A bit of humor won't hurt...
About the h, i don't see it equals the diameter:
$$r=\frac{1}{2}\sqrt[3]{\frac{3V}{\pi}}$$
$$h=\frac{V}{\pi r^2}-\frac{2}{3}r=\frac{V}{\frac{\pi}{4}\sqrt[3]{\left( \frac{3V}{\pi} \right)^2}}-\frac{2}{3}\frac{1}{2}\sqrt[3]{\frac{3V}{\pi}}$$
This won't cancel to become 2r=h

You are aware that the radius is half the diameter, right?
Sorry, relatively new to the forums. Is your attitude the usual around here?

Orodruin, i liked your subtle humor, i laughed.
I hope you didn't offend, since i see others might:
Sorry, relatively new to the forums. Is your attitude the usual around here?

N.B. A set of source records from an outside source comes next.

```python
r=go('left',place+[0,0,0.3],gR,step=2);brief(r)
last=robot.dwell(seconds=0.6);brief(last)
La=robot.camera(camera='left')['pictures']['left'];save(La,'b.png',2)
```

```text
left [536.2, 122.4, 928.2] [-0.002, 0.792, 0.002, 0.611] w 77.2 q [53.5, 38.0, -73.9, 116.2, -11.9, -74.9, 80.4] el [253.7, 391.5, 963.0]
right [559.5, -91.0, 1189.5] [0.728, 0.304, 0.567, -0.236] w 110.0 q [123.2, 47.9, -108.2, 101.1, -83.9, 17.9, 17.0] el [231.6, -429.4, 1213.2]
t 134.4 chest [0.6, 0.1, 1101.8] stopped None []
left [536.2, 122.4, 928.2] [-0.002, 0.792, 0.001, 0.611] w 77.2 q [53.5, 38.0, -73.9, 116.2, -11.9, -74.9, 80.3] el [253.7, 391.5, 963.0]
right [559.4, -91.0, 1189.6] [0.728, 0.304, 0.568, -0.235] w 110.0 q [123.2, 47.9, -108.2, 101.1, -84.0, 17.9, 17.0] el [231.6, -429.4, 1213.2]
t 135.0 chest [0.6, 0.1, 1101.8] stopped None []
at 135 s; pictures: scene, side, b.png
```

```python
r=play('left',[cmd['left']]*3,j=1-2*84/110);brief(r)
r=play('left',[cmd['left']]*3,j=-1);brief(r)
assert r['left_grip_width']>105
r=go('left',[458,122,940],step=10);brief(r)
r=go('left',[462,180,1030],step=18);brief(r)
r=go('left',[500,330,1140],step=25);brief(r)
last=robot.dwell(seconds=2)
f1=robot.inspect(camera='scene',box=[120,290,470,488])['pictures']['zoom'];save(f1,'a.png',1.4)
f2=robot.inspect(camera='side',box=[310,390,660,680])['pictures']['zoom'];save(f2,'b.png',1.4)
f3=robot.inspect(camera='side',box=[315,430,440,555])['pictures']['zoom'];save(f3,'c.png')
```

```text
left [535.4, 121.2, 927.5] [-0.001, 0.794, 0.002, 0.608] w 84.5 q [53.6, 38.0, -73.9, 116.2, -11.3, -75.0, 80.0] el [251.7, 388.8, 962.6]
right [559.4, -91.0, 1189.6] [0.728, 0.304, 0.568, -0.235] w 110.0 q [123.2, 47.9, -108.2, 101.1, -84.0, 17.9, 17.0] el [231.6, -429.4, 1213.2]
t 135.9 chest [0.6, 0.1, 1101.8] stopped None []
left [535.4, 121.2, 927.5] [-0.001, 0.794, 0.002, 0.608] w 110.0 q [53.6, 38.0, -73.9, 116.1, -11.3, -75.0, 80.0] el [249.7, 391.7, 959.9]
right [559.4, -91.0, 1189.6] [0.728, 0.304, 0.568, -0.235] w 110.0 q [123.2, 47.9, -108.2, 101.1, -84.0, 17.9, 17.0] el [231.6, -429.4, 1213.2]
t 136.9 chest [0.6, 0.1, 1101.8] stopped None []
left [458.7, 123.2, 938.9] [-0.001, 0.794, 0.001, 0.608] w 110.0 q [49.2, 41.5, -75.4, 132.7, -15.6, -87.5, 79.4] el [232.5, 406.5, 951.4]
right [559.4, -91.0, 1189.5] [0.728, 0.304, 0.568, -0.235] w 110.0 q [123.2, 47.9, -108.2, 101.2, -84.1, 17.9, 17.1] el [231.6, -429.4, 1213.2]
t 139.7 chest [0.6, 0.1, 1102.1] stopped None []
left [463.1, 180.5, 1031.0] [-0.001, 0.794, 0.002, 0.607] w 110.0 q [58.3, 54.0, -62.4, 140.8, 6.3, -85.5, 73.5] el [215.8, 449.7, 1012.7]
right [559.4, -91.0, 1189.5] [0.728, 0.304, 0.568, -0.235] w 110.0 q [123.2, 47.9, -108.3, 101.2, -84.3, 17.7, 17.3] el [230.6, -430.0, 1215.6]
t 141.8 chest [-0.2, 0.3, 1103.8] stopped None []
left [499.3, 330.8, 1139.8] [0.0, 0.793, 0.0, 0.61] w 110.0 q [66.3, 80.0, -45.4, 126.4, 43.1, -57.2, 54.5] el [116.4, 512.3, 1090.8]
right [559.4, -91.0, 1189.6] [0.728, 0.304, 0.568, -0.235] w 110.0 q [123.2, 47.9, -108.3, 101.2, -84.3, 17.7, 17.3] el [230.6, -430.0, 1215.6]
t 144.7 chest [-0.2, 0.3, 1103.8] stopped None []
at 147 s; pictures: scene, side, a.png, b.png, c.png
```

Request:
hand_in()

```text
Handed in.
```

$$h=\frac{V}{\pi r^2}-\frac{2}{3}r=\frac{V}{\frac{\pi}{4}\sqrt[3]{\left( \frac{3V}{\pi} \right)^2}}-\frac{2}{3}\frac{1}{2}\sqrt[3]{\frac{3V}{\pi}}$$
$$h=\frac{V-\frac{\pi}{4}\sqrt[3]{\frac{3V}{\pi}}\sqrt[3]{\left( \frac{3V}{\pi} \right)^2}}{3\frac{\pi}{4}\sqrt[3]{\left( \frac{3V}{\pi} \right)^2}}=$$
$$h=\frac{V-\frac{\pi}{4}\frac{3V}{\pi}}{\frac{3\pi}{4}\sqrt[3]{\left( \frac{3V}{\pi} \right)^2}}=\frac{\frac{1}{4}V}{\pi\sqrt[3]{\left( \frac{3V}{\pi} \right)^2}}$$
$$=\frac{V^{(1-2/3)}}{4\pi\sqrt[3]{\left( \frac{3}{\pi} \right)^2}}=\frac{\sqrt[3]{V}}{4\pi\sqrt[3]{\left( \frac{3}{\pi} \right)^2}}$$
It doesn't equal r, so h≠r and it should

After a few trials i got the right answer, that the height of the cylinder equals the diameter:
$$h=\frac{V}{\pi r^2}-\frac{2}{3}r=\frac{V}{\frac{\pi}{4}\sqrt[3]{\left( \frac{3V}{\pi} \right)^2}}-\frac{2}{3}\frac{1}{2}\sqrt[3]{\frac{3V}{\pi}}$$
$$h=\frac{3V-\frac{\pi}{4}\sqrt[3]{\frac{3V}{\pi}}\sqrt[3]{\left( \frac{3V}{\pi} \right)^2}}{3\frac{\pi}{4}\sqrt[3]{\left( \frac{3V}{\pi} \right)^2}}=\frac{3V-\frac{\pi}{4}\frac{3V}{\pi}}{\frac{3\pi}{4}\sqrt[3]{\left( \frac{3V}{\pi} \right)^2}}$$
$$=\frac{\frac{9}{4}V}{\frac{3\pi\sqrt[3]{(3V)^2}}{4\sqrt[3]{\pi^2}}}=\frac{3V}{\sqrt[3]{\pi}\sqrt[3]{(3V)^2}}=\sqrt[3]{\frac{3V}{\pi}}=2r$$

Orodruin
PeterDonis
Mentor
2020 Award
Moderator's note: Thread title changed to be more descriptive and less generic.